Individualmente, y como sociedad, la cuestión primordial es decidir si preferimos estar dormidos o despiertos, inconscientes o conscientes. Y es preciso comprender que el otro, tan como él es, por duro e injusto que sea para con nosotros, es el artesano de nuestra propia evolución. Los mexicanos de buena conciencia deben aceptar las experiencias que él (el malo, el perverso, el racista) nos hace vivir en el sentido de la evolución, interrogándonos y haciéndonos la siguiente pregunta: ¿Qué me aporta este ser que me hace sufrir?
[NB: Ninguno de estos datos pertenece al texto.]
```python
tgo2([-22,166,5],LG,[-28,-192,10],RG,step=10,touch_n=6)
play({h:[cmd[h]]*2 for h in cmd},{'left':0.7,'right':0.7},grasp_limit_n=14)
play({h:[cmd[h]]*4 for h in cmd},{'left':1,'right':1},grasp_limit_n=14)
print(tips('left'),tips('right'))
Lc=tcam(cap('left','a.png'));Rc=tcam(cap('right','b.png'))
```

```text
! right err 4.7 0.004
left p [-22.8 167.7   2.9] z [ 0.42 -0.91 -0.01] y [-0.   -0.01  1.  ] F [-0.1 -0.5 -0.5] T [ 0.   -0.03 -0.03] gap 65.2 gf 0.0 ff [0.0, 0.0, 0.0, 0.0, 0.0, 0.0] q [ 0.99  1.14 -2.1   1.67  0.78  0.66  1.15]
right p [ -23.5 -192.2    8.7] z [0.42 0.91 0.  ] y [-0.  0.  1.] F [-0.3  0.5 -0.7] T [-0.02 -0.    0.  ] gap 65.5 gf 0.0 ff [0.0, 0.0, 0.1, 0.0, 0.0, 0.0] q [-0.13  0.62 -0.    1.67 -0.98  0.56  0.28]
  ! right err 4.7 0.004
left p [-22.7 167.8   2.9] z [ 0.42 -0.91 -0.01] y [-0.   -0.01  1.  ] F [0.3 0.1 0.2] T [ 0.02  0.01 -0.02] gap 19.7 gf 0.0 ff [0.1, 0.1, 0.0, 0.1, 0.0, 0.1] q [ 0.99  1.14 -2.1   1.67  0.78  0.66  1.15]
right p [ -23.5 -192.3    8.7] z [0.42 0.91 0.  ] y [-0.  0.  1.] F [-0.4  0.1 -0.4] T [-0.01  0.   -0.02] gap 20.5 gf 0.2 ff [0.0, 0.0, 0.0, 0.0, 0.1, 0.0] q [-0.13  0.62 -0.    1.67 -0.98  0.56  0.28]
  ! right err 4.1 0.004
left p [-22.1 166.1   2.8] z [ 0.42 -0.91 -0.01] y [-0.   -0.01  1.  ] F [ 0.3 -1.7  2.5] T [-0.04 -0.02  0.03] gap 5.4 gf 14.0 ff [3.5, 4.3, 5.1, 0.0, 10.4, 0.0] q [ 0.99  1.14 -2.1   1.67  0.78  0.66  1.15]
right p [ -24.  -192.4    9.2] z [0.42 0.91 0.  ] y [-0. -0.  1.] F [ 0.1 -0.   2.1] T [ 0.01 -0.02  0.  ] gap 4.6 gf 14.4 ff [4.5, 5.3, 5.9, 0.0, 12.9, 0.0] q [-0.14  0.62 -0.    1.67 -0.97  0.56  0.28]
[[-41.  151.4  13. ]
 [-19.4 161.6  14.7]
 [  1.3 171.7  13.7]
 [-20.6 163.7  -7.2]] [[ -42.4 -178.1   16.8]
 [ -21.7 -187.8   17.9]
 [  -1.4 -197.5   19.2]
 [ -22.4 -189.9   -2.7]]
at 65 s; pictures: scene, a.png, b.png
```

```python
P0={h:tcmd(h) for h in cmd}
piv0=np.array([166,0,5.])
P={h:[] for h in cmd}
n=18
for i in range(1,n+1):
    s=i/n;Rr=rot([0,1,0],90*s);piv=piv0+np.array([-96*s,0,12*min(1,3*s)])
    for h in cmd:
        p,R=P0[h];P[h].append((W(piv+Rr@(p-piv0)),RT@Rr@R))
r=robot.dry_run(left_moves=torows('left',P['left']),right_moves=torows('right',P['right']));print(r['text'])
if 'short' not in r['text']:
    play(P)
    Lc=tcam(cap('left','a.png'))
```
Cuando tengamos la respuesta, sabremos que estamos en el camino de la evolución, y en ese momento, por muy duro que el otro haya podido ser hacia vosotros, tendremos un inmenso Amor hacia él, un gran respeto por lo que él haya podido desencadenar en nosotros, pues él nos habrá permitido impulsarnos mucho más lejos en nuestro camino evolutivo. Aquel que nos hace evolucionar de esa manera no siempre es consciente del papel que desempeña para nosotros. Esta es una de las razones por las que nunca debemos desear mal a quien nos ha hecho daño.

 

Será necesario trabajar sin descanso para enderezar en nosotros aquello que no está en conformidad con la Verdad, para rectificar en nosotros la aceptación de nosotros mismos, la aceptación del otro tal como él es, incluso si el otro no os gusta en sus actos o en sus palabras. No olvidemos que todos los preparativos, todas las confrontaciones que vivimos, que nosotros ponemos en nuestro camino, que nosotros provocamos, son necesarias para vuestra transformación, y lo serán más y más. Si no tenemos el valor para ver cómo ocurren esas transformaciones en nosotros, para aceptar las pruebas, el sufrimiento que a veces nos hace renacer, entonces permaneceremos al borde del camino y estaremos un poco tristes, ya que sentimos que estamos preparados para acceder a este nuevo nivel de evolución. Sería una pena que no pudiésemos alcanzarlo. Sin embargo, cada ser humano es libre de avanzar según sus posibilidades, según lo que piensa de sí mismo y de los demás. Es libre y tiene derecho al error, error que siempre hace daño a los demás, solo que el momento de la gran transformación y del gran despertar se retrasará un poco para él. Si nuestro ego no nos frena, alcanzaremos la iniciación de la gran apertura. Nuestros únicos y grandes frenos son la no-aceptación de nosotros mismos y de los demás y, esencialmente, las heridas del orgullo, las heridas del ego. Son inmensos frenos que podrán impedir nuestra felicidad y que, al aceptarlos, nos dará un gran conocimiento de nosotros mismos y de la vida. Tenemos que aprender que los otros, nuestras alteridades, los que cometen errores graves, como despreciar a los diferentes, nos ayudan a mirar la cara oculta de nosotros mismos. ¿Podría yo haber sido ese comentarista que lanzó hirientes bromas contra el pueblo haitiano, sufrido ya de por sí, y rematado por un terremoto impío? Por qué no. Quién me libra de mi Señor Hyde que llevo dentro.